Fuel Taxes by State
Fuel taxes are a fixed layer of the pump price, charged in cents per gallon rather than as a percentage. The federal rate is the same everywhere; the state rate is where the pump price diverges from one state line to the next.
For anyone moving fuel across state lines, the state column is the one that matters.
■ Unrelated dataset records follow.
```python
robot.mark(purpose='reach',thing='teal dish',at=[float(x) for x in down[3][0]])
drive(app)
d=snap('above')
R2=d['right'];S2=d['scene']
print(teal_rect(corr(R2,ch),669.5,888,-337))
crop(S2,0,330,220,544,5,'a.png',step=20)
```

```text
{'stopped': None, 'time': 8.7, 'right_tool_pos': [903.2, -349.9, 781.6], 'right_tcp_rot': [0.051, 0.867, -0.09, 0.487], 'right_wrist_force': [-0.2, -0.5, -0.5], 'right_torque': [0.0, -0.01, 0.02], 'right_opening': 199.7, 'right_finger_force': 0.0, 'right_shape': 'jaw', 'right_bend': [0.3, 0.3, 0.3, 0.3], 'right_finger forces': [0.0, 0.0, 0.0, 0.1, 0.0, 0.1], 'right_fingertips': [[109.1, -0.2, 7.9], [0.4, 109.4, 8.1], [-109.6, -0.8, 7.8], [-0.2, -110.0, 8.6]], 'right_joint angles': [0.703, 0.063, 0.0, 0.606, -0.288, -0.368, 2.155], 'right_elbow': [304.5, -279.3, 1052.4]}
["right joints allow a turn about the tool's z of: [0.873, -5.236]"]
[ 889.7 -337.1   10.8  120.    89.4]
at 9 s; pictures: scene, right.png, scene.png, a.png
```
Two stations with the same wholesale cost can post very different pump prices purely on tax.
Federal excise: gasoline 18.4¢/gal · diesel 24.4¢/gal (unchanged since 1993).
| State | State fuel tax | Notes |
|---|---|---|
| Arizona | ~18¢ | Flat; heavy-vehicle diesel taxed by a use-fuel rate. |
| California | ~61¢ | Indexed to CPI under SB1, reset each July; sales tax on top. |
| Colorado | 22¢ + fees | Flat excise since 1991, plus road usage fees that ramp up. |
| Florida | ~22¢ + SCETS | CPI-indexed state rate, SCETS tax, and county options; varies by county. |
| Georgia | ~33¢ | Adjusted annually; has been suspended during emergencies. |
| Illinois | ~49¢ | Indexed each July; sales tax on fuel on top. |
| Indiana | 36¢ + use tax | Flat excise plus a gasoline use tax set monthly off retail price. |
| Iowa | Varies | Ethanol differential: the rate depends on ethanol content and shifts yearly. |
| Kansas | 24¢ | Flat; diesel a touch higher. |
| Kentucky | ~26¢ | Tied partly to the average wholesale price; can move with the market. |
| Maryland | ~47¢ | Indexed to inflation, steps up most years. |
| Michigan | ~52¢ | Public Acts 17-20 of 2025 ended the sales tax on fuel and raised the flat excise, effective January 1, 2026; indexed to inflation going forward. |
| Minnesota | ~33¢ | Newly indexed, now rising on a schedule. |
| Missouri | ~30¢ | Phased increase, with a refund option for some uses. |
| New Jersey | ~49¢ | Fixed motor fuels tax plus a petroleum gross receipts tax that adjusts to a cap. |
| New York | Layered | Low excise plus the petroleum business tax plus sales tax on fuel. |
| North Carolina | ~41¢ | Set once a year by formula, plus a small inspection tax. |
| Ohio | 38.5¢ | Flat since 2019; diesel taxed higher (~47¢). |
| Oklahoma | 19¢ | Among the lowest in the nation; flat by fuel type. |
| Oregon | 40¢ | Per-gallon on gasoline; heavy trucks pay a weight-mile tax instead of diesel tax. |
| Pennsylvania | ~58¢ | Built on an oil company franchise tax tied to wholesale price; among the highest rates. |
| South Carolina | 28¢ | Motor fuel user fee, phased in and flat since 2022. |
| Tennessee | ~27¢ | Gasoline tax plus a small special petroleum fee. |
| Texas | 20¢ | Flat since 1991; no inflation adjustment. |
| Virginia | ~31¢ | Indexed annually, plus a separate sales tax on fuel. |
| Washington | ~55¢ | Among the highest; raised by legislation in 2025. |
| Wisconsin | ~31¢ | Same rate on gas and diesel, plus a petroleum inspection fee. |
Frequently asked
What is the federal fuel tax?
The federal excise tax is 18.4 cents per gallon on gasoline and 24.4 cents per gallon on diesel. Both have been unchanged since 1993.
Which state has the highest fuel tax?
It changes as states adjust rates, but California, Pennsylvania, and several others carry the highest combined state excise rates. The table on this page lists each state's gasoline and diesel rate.
Are fuel taxes a percentage of the price?
No. Federal and most state fuel excise taxes are a fixed amount per gallon, so they do not rise and fall with the price of fuel the way a sales tax would.